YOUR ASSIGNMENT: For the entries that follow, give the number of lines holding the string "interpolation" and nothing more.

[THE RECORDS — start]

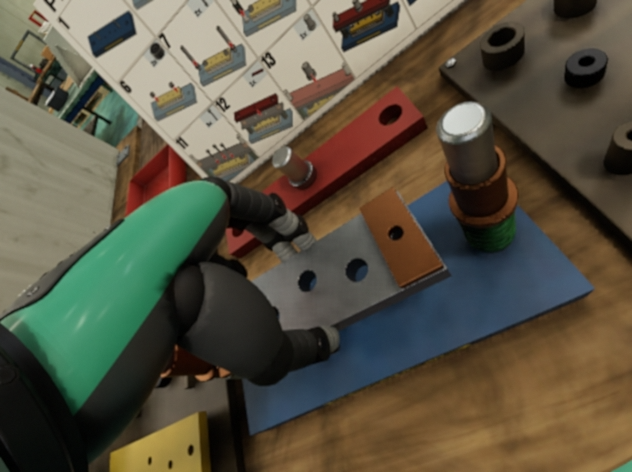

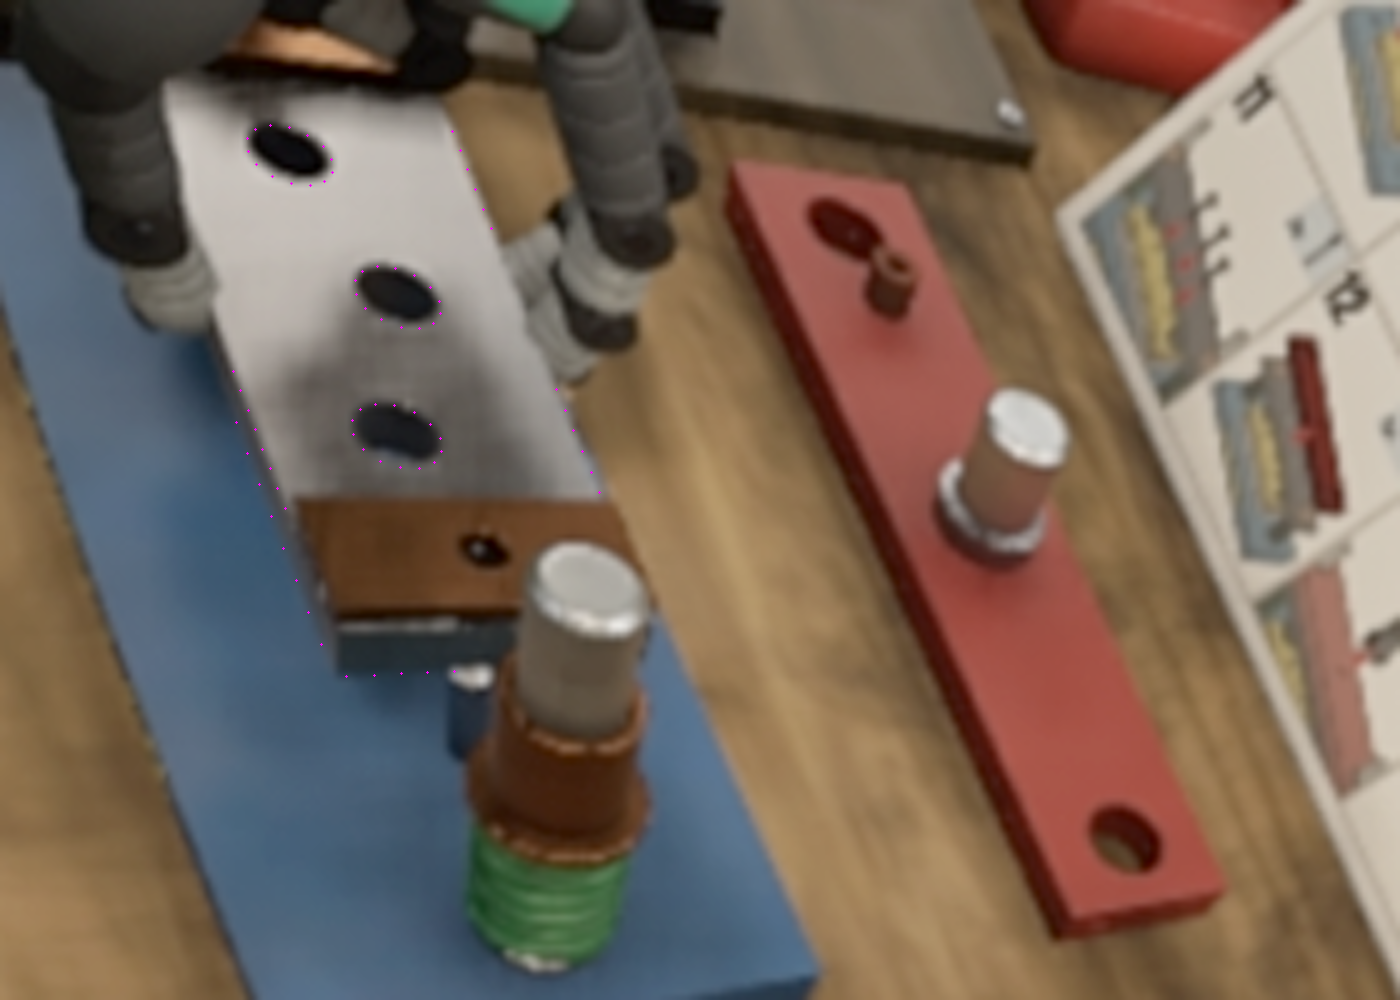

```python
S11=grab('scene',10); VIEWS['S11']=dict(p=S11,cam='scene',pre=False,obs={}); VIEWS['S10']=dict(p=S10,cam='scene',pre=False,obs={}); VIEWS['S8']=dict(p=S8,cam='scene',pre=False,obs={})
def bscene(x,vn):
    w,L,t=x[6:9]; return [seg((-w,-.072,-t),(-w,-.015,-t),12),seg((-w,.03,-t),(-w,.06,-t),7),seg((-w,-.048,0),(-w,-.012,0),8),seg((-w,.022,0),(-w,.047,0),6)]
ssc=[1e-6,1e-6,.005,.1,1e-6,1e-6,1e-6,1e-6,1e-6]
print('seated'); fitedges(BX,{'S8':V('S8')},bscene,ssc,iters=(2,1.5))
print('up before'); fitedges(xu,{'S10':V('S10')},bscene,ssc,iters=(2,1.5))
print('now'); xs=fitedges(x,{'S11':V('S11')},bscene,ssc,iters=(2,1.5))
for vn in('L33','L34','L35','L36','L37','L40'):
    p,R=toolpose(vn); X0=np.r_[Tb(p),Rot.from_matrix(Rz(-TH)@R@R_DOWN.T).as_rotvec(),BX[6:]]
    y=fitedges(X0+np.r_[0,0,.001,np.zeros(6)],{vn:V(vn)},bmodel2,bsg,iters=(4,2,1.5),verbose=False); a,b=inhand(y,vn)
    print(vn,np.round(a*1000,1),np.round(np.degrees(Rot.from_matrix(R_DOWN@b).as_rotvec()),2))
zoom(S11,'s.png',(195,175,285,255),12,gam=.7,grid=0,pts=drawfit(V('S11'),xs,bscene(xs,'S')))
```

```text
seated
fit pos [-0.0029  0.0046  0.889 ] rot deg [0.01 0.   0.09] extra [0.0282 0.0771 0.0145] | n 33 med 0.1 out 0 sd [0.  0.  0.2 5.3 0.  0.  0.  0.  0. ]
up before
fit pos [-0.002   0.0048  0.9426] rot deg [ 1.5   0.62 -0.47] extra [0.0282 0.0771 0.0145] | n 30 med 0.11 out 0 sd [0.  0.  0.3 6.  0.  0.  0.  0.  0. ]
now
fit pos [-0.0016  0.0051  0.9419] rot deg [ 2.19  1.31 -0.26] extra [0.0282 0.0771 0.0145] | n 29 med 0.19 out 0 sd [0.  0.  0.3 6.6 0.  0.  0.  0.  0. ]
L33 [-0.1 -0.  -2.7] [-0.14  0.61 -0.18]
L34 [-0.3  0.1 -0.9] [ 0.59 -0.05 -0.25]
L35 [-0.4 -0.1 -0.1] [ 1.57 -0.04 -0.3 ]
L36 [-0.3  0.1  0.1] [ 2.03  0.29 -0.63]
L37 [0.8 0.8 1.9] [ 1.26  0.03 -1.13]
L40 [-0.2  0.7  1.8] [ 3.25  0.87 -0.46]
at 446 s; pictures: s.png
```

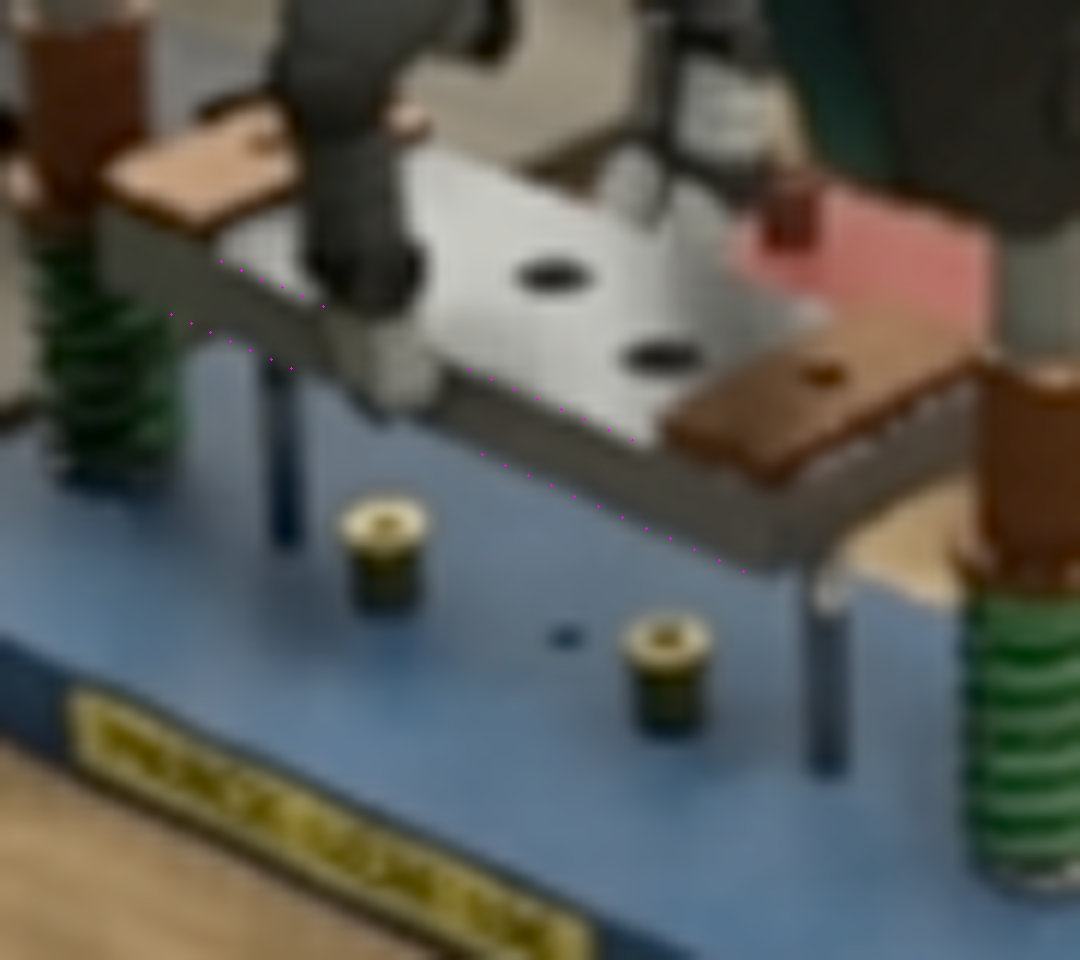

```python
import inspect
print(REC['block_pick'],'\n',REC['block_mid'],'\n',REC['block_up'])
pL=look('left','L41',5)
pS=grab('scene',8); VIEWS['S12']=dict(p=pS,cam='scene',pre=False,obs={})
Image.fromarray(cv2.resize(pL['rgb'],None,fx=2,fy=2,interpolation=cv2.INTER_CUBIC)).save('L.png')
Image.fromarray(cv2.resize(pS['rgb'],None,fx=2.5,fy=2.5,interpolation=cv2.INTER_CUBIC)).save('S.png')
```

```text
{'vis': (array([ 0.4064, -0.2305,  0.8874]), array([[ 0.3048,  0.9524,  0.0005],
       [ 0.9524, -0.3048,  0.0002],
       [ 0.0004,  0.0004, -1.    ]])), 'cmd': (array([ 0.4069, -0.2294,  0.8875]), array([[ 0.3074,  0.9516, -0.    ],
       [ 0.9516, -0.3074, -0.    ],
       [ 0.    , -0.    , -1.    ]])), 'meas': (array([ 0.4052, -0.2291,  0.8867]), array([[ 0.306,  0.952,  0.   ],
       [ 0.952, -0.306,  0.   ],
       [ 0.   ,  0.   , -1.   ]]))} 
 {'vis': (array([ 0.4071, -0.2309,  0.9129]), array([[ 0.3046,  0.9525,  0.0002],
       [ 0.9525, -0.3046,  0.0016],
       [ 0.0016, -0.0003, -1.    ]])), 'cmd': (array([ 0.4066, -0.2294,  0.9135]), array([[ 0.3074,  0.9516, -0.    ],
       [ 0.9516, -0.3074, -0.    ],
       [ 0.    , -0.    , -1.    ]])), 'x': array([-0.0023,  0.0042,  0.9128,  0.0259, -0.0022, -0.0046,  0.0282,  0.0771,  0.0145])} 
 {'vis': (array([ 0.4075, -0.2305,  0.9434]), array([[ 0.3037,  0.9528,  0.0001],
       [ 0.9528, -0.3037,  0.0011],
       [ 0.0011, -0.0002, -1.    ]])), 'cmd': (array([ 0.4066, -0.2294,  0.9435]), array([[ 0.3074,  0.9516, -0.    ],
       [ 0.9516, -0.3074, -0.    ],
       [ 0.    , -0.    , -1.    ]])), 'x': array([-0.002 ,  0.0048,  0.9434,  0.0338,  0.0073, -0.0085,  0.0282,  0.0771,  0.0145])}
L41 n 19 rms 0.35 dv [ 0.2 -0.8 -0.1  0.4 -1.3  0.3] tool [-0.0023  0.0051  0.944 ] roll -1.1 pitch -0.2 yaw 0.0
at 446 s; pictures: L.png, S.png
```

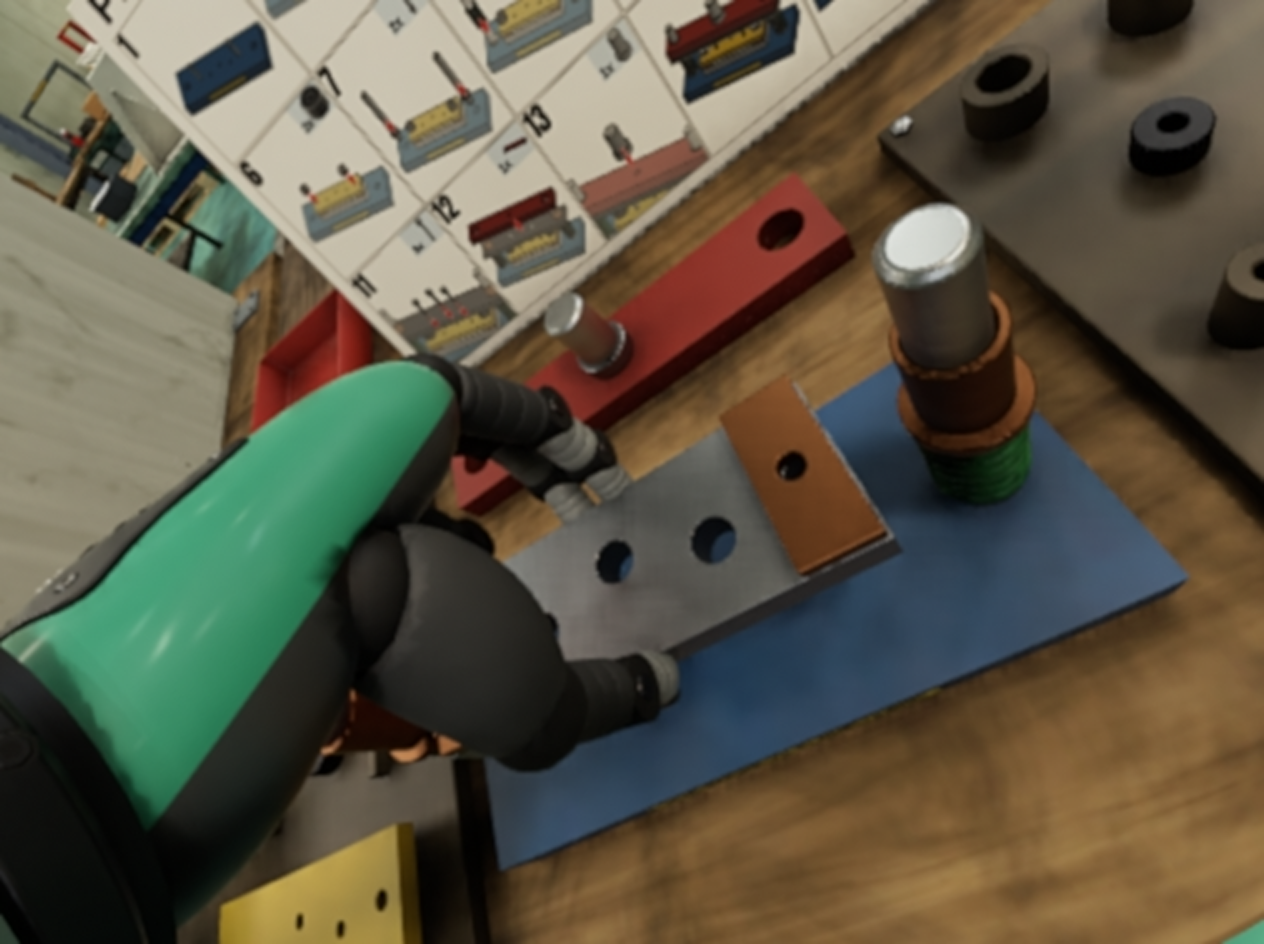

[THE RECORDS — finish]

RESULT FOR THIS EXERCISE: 2